A través de los ojos femeninos vi su sala como si realmente pudiera atravesar pisos y paredes con mi vista: limpia, aunque con muebles viejos de horrible enchapado, vencidos, que poco le importaban. Todo estaba lustrado con un líquido aromático de su preferencia. La luz de neón traspasaba las cortinas de dacron, triste e insípida como el patio de abajo.

Pero estaba el resplandor reconfortante de las lámparas pequeñas y bien ubicadas. Eso era lo que le importaba.

En un sillón hamaca de madera noble y horrible tapizado a cuadros escoceses, se sentó; serena, figura diminuta pero señorial, con la novela abierta ya en la mano. Qué placer encontrar se de nuevo con Francie Nolan. Sus rodillas flacas apenas si quedaban ocultas bajo el batón floreado que había sacado del placard, y se había puesto las chinelas azules que parecían medias en sus piececillos deformes. El pelo largo, canoso, lo había peinado en una sola trenza gruesa y elegante.

En la pantalla de su pequeño televisor en blanco y negro, artistas de cine ya muertos discutían sin emitir sonido. Joan Fontaine cree que Cary Grana está por matarla. Y a juzgar por el rostro de Grana, a mí me dio la mismísima impresión. ¿Cómo puede nadie confiar en Cary Grana —me pregunté—, un hombre que parece hecho de madera?

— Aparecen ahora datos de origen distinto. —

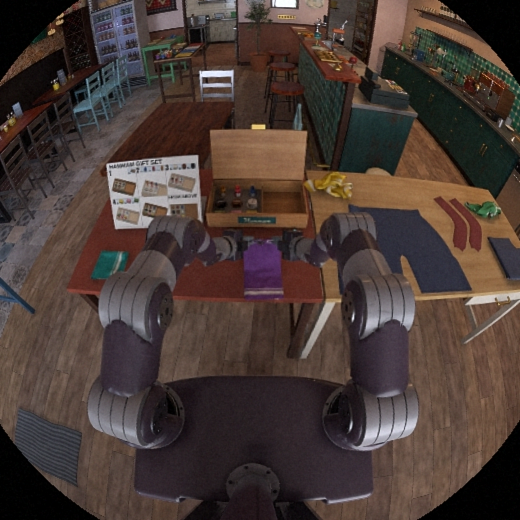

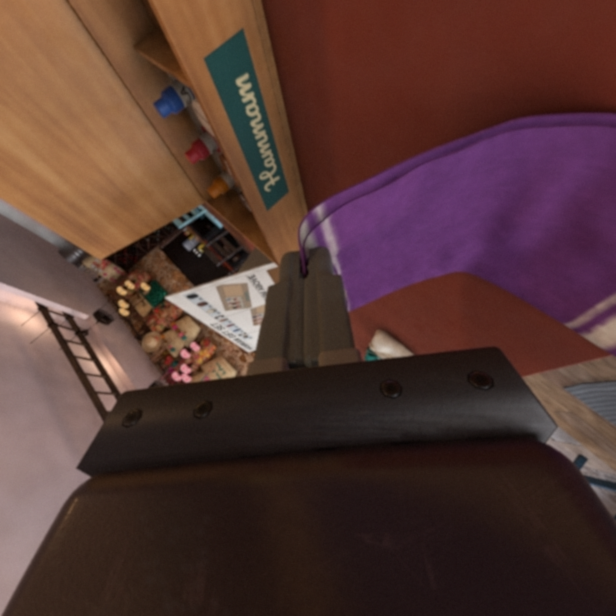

Ella no necesitaba oír las voces pues ya había visto la película unas trece veces, según calculaba. La novela que tenía en la falda la había leído tan sólo dos, por lo cual iba a ser un placer especial volver a tomar contacto con esos párrafos que aún no sabía de memoria.

Desde las sombras del jardín de abajo percibí el concepto que tenía ella  de sí misma, cómo se aceptaba sin dramas, sin apegarse al mal gusto que la rodeaba. Sus pocos tesoros cabían en cualquier mueble. El libro y la pantalla iluminada eran más importantes que cualquier otra cosa que poseyera, y bien sabía ella de la espiritualidad que los animaba. Hasta el color de su ropa funcional y sin estilo era algo por lo que no valía la pena preocupar se.

Mi asesino vagabundo estaba al borde de la parálisis, su mente poblada de momentos tan personales que desafiaban toda interpretación.

Di la vuelta al edificio y encontré la escalerita que subía hasta la cocina de la mujer. La cerradura cedió fácilmente cuando se lo ordené, y la puerta se abrió como si yo la hubiera tocado, cosa que no hice.